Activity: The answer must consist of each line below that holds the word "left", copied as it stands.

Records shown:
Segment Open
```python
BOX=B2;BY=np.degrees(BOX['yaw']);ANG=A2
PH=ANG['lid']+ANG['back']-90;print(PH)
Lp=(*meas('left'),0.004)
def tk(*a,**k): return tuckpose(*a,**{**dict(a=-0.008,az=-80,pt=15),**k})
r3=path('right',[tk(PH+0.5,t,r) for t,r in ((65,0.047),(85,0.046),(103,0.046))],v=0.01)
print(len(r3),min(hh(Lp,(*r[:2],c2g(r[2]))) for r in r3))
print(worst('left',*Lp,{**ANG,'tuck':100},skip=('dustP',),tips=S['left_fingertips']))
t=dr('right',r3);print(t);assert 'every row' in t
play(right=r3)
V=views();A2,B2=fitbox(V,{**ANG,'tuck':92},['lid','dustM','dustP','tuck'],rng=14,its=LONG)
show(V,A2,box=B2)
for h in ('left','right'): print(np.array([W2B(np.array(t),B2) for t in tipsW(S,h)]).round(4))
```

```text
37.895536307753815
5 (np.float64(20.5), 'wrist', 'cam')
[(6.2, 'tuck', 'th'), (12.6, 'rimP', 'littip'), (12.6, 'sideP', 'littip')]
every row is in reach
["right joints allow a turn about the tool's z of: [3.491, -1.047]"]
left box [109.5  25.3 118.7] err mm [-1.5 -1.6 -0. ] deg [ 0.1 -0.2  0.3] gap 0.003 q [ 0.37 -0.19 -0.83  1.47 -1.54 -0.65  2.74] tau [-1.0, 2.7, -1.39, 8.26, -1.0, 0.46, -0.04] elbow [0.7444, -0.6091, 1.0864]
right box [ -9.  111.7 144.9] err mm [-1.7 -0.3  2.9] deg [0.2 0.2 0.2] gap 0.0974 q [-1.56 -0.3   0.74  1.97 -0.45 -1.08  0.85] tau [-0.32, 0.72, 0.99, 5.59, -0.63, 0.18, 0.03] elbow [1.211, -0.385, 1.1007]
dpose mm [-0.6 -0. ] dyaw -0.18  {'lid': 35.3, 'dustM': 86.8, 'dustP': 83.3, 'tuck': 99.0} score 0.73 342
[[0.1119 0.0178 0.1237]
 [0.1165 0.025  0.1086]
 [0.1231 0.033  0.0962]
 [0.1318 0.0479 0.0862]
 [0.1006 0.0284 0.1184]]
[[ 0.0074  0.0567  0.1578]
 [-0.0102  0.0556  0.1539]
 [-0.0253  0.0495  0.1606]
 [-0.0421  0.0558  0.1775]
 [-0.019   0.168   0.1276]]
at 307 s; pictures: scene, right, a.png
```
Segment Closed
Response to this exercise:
Lp=(*meas('left'),0.004)
print(worst('left',*Lp,{**ANG,'tuck':100},skip=('dustP',),tips=S['left_fingertips']))
for h in ('left','right'): print(np.array([W2B(np.array(t),B2) for t in tipsW(S,h)]).round(4))
left box [109.5  25.3 118.7] err mm [-1.5 -1.6 -0. ] deg [ 0.1 -0.2  0.3] gap 0.003 q [ 0.37 -0.19 -0.83  1.47 -1.54 -0.65  2.74] tau [-1.0, 2.7, -1.39, 8.26, -1.0, 0.46, -0.04] elbow [0.7444, -0.6091, 1.0864]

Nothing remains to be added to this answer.